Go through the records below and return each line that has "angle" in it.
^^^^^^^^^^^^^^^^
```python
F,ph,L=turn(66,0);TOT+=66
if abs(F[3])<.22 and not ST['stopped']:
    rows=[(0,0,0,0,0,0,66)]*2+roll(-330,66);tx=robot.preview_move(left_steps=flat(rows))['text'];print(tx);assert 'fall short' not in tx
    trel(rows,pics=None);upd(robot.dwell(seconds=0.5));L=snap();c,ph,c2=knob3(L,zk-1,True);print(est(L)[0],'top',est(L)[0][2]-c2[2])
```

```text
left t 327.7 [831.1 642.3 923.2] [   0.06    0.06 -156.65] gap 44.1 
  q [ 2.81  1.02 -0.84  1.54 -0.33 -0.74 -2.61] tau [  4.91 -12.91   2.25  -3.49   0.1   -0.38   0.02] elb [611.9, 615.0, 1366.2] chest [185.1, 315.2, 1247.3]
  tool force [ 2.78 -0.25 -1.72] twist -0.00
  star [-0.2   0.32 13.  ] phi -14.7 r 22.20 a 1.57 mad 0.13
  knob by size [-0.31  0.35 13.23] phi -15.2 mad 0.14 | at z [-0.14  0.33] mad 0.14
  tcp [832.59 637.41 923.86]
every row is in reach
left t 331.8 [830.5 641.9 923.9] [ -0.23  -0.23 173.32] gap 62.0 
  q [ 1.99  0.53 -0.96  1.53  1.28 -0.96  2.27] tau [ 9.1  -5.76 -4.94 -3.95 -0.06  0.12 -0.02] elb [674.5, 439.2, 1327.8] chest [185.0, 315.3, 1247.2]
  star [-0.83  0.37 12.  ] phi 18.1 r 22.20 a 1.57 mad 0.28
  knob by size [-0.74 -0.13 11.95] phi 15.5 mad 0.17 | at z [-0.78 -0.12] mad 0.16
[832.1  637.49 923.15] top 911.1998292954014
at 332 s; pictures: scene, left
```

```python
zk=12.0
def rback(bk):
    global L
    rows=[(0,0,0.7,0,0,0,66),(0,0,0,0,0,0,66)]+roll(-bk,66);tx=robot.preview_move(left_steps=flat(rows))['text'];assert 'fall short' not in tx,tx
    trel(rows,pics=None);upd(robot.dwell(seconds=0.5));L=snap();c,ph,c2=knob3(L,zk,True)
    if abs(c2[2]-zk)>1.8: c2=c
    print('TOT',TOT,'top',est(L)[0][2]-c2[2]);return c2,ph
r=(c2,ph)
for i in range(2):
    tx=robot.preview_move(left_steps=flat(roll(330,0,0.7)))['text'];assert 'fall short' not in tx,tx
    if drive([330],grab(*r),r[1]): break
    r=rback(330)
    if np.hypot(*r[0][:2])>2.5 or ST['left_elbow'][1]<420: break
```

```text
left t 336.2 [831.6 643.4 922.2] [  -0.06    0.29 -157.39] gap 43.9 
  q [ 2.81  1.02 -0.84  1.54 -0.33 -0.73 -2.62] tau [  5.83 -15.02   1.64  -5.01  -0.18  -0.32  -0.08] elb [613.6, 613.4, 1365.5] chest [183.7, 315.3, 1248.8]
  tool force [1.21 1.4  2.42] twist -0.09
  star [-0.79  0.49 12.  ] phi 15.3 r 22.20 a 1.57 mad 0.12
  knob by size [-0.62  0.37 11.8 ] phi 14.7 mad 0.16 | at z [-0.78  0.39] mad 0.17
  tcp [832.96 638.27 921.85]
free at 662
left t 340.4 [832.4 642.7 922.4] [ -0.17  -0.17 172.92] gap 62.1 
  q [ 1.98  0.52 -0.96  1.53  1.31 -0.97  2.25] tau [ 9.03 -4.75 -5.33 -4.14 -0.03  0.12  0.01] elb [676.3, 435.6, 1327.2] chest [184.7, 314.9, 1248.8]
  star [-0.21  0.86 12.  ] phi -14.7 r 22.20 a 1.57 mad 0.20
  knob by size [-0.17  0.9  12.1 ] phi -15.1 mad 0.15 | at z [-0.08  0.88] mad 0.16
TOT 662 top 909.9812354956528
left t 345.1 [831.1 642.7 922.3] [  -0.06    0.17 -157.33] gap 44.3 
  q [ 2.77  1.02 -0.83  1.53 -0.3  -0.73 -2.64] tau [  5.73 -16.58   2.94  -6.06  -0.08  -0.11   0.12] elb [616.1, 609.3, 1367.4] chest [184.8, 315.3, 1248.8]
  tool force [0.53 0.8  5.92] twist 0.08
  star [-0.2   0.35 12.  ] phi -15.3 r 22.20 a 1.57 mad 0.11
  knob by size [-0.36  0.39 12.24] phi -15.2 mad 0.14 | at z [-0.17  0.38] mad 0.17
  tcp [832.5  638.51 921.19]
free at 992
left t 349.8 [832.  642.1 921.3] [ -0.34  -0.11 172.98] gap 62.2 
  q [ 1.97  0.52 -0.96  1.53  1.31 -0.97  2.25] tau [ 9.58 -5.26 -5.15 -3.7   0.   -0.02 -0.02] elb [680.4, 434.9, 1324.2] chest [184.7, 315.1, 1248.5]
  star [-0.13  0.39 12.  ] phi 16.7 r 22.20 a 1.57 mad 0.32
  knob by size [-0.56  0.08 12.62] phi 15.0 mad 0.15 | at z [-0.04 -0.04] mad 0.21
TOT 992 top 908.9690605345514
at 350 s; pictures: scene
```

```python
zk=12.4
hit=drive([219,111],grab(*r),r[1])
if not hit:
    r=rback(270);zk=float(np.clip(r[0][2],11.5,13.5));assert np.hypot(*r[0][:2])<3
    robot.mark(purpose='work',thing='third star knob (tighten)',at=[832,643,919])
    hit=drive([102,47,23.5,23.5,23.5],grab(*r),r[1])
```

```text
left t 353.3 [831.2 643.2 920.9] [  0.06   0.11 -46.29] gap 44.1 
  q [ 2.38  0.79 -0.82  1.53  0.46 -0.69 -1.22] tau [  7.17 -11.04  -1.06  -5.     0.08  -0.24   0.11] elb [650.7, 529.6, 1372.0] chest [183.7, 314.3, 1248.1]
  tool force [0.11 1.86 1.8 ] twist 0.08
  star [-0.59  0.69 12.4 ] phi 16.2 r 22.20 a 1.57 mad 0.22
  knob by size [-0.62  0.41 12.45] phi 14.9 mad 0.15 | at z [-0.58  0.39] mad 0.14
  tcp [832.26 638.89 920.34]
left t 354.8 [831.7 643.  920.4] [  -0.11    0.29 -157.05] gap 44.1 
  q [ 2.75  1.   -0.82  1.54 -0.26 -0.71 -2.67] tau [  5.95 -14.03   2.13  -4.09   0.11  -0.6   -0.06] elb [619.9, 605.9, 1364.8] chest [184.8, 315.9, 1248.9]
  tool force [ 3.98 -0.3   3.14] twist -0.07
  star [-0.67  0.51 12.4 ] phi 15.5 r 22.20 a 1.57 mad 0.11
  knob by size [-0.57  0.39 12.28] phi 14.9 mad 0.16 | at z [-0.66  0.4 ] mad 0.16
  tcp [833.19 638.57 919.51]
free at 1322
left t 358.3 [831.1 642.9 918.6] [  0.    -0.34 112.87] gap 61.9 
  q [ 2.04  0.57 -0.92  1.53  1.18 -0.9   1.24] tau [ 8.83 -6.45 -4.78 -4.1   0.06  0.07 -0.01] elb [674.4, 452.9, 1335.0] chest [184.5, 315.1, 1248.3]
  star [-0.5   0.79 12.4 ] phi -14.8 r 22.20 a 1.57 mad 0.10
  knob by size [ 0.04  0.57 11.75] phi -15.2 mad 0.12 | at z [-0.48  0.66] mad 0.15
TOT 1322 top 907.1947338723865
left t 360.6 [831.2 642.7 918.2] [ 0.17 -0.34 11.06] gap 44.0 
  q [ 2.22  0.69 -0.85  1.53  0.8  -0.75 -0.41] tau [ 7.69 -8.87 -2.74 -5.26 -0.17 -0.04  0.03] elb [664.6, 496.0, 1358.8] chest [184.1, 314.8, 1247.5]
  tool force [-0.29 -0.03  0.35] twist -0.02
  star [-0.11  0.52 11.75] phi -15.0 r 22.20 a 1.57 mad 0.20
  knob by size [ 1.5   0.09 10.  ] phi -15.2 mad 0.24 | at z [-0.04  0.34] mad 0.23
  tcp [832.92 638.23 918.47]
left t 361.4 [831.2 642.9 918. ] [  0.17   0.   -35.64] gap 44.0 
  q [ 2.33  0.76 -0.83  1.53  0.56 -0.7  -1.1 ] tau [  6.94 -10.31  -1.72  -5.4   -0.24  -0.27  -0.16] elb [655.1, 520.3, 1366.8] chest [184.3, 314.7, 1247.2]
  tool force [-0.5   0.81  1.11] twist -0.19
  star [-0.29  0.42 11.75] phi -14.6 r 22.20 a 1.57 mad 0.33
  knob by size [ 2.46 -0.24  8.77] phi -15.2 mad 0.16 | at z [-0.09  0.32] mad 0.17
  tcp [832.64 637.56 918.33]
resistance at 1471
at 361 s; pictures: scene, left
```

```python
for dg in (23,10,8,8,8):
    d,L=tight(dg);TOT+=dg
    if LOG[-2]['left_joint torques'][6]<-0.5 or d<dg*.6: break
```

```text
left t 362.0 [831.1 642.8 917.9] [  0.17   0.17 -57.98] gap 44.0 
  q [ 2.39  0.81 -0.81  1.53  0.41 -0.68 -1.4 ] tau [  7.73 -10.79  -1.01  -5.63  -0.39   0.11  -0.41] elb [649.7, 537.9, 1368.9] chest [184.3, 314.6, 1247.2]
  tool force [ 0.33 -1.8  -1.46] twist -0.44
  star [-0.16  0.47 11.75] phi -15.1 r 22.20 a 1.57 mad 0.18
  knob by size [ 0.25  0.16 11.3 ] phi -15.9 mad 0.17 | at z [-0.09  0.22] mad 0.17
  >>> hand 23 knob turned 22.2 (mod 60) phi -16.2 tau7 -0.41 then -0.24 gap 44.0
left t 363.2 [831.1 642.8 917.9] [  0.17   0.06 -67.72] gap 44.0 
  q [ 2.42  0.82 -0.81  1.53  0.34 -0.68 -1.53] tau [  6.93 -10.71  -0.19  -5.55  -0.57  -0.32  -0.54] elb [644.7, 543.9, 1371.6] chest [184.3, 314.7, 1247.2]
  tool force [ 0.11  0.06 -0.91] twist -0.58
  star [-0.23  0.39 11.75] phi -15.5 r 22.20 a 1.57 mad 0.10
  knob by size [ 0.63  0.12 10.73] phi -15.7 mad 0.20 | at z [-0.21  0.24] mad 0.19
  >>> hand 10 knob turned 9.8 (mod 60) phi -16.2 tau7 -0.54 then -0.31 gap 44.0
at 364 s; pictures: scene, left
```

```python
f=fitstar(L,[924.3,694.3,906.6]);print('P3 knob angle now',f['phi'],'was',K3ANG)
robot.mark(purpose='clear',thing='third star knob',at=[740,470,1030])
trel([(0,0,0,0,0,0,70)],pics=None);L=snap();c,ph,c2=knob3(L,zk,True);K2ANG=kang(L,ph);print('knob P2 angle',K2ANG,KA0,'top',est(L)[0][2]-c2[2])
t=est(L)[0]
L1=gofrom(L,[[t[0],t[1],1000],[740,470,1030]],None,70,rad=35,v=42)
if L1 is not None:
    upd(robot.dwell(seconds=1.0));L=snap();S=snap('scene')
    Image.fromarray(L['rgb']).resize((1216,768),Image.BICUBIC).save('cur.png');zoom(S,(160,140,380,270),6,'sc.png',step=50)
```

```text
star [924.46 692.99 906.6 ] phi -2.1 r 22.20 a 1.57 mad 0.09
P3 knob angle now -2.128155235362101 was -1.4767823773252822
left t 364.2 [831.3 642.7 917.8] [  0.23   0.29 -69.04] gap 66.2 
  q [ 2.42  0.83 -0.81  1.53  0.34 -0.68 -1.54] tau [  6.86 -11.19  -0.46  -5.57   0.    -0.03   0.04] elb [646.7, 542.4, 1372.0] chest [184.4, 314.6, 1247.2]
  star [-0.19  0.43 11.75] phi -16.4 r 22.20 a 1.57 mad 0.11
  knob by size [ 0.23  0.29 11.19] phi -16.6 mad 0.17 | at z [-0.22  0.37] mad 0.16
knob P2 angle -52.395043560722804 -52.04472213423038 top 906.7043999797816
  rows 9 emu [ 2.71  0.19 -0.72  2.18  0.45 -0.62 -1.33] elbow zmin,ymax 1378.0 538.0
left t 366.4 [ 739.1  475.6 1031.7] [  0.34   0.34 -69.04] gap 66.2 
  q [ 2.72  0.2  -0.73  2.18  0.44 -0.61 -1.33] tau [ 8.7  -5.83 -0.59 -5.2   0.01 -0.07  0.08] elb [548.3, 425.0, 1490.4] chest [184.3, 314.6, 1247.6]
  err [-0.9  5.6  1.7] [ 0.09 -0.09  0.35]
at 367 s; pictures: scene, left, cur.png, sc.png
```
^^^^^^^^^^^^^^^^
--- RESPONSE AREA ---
f=fitstar(L,[924.3,694.3,906.6]);print('P3 knob angle now',f['phi'],'was',K3ANG)
trel([(0,0,0,0,0,0,70)],pics=None);L=snap();c,ph,c2=knob3(L,zk,True);K2ANG=kang(L,ph);print('knob P2 angle',K2ANG,KA0,'top',est(L)[0][2]-c2[2])
P3 knob angle now -2.128155235362101 was -1.4767823773252822
knob P2 angle -52.395043560722804 -52.04472213423038 top 906.7043999797816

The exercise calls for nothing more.